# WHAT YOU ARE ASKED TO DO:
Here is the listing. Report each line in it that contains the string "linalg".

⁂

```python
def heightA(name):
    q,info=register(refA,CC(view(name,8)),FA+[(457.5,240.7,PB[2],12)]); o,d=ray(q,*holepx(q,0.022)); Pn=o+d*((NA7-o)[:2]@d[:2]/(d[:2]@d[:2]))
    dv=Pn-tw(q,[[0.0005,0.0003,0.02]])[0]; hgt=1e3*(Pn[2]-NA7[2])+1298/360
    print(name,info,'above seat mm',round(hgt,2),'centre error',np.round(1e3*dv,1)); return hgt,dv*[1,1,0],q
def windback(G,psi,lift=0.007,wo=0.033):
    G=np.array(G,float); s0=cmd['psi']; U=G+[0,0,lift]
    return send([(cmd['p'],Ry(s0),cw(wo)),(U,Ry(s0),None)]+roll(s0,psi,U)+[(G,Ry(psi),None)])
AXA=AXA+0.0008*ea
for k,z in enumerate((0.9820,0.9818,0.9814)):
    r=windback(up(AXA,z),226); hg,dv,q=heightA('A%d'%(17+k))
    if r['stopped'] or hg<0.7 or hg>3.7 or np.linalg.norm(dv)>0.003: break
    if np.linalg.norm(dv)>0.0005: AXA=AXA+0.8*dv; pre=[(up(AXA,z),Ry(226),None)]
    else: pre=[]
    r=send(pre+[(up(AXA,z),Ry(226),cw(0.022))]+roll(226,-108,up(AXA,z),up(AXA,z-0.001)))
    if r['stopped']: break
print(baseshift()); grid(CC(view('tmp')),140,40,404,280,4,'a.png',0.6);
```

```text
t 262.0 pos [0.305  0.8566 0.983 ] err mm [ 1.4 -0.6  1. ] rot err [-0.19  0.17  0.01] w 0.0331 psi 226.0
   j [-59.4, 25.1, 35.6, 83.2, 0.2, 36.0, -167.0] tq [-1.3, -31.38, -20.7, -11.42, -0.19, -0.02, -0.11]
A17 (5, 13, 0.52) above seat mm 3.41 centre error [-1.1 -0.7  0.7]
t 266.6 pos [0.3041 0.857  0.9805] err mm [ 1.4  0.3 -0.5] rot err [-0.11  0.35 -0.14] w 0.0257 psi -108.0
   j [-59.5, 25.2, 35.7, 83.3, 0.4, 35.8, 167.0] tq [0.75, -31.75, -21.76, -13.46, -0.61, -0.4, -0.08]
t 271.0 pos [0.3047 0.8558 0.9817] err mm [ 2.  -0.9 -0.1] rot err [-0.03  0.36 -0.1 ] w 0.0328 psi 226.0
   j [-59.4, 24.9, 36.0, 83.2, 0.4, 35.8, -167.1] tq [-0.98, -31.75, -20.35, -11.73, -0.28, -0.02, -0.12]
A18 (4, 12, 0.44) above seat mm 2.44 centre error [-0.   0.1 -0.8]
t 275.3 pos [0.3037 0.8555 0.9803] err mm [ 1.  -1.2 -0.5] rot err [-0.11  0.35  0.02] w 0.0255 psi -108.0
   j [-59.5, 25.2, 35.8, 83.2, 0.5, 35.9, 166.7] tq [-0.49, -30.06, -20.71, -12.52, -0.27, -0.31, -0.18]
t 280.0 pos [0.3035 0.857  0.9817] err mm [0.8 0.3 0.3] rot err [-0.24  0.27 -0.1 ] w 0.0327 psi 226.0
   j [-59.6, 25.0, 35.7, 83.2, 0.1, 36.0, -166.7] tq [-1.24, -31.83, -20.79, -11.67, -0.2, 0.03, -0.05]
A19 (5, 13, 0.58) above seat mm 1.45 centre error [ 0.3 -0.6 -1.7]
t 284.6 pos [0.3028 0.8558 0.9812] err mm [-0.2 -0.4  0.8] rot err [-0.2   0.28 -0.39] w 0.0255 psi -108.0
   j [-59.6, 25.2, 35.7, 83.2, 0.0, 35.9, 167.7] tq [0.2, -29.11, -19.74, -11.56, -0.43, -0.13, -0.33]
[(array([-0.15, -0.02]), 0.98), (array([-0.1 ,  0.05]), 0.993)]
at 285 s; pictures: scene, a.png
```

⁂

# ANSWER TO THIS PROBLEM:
    if r['stopped'] or hg<0.7 or hg>3.7 or np.linalg.norm(dv)>0.003: break
    if np.linalg.norm(dv)>0.0005: AXA=AXA+0.8*dv; pre=[(up(AXA,z),Ry(226),None)]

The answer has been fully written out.